I absolutely LOVE Kelly, but this song leaves a lot to be desired for me, to be honest. The lyrics turned me off initially, but that damn bassline is so reminscent of Since U Been Gone and I can't stop tapping my feet to it, haha!

I agree with this post 100%. No one should define themselves by the presence of another. I know too many people who get caught up in being defined in terms of their sig other or children and they have no real sense of self. Shame on it all!

Emily said...

jeanette nicole - i could'nt have said it better myself :]

Anonymous said...

Although I havent heard the song (and I don't plan to - sorry @:) ), your message is excellent - it really is!

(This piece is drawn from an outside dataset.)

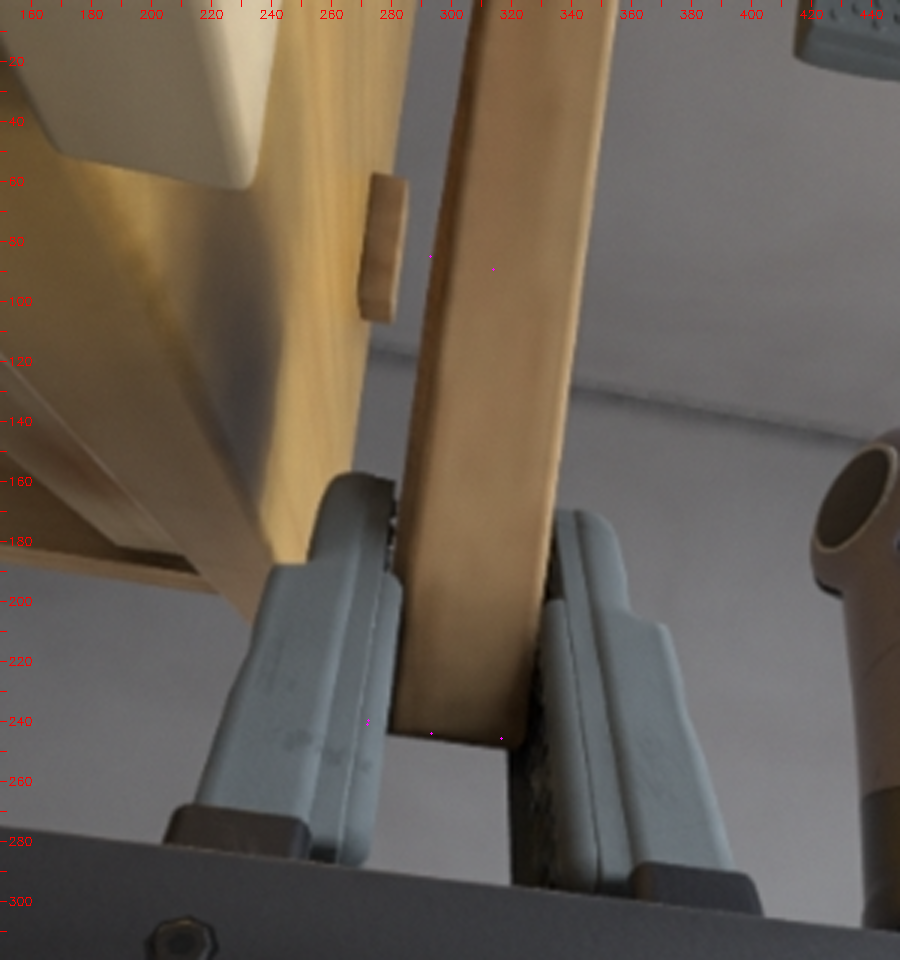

I know so many people who could simplify their lives by probably reading the simple message which you are trying to pass. Unfortunately... people don't listen...

Unknown said...

Amen sister, and damn if that song isn't catchy.

Bird* said...

LOVE this.

Kristan said...

Yeah, I was listening to the lyrics today and thinking, MAN, what a bad message for young girls and women who are her fans. [shakes head] Like you said, I know it's just a song and sometimes you feel that way (like right after breaking up) and it makes you feel better to hear your one-of-a-kind no-one-could-possibly-understand-me heartbreak immortalized in a pop song. But still.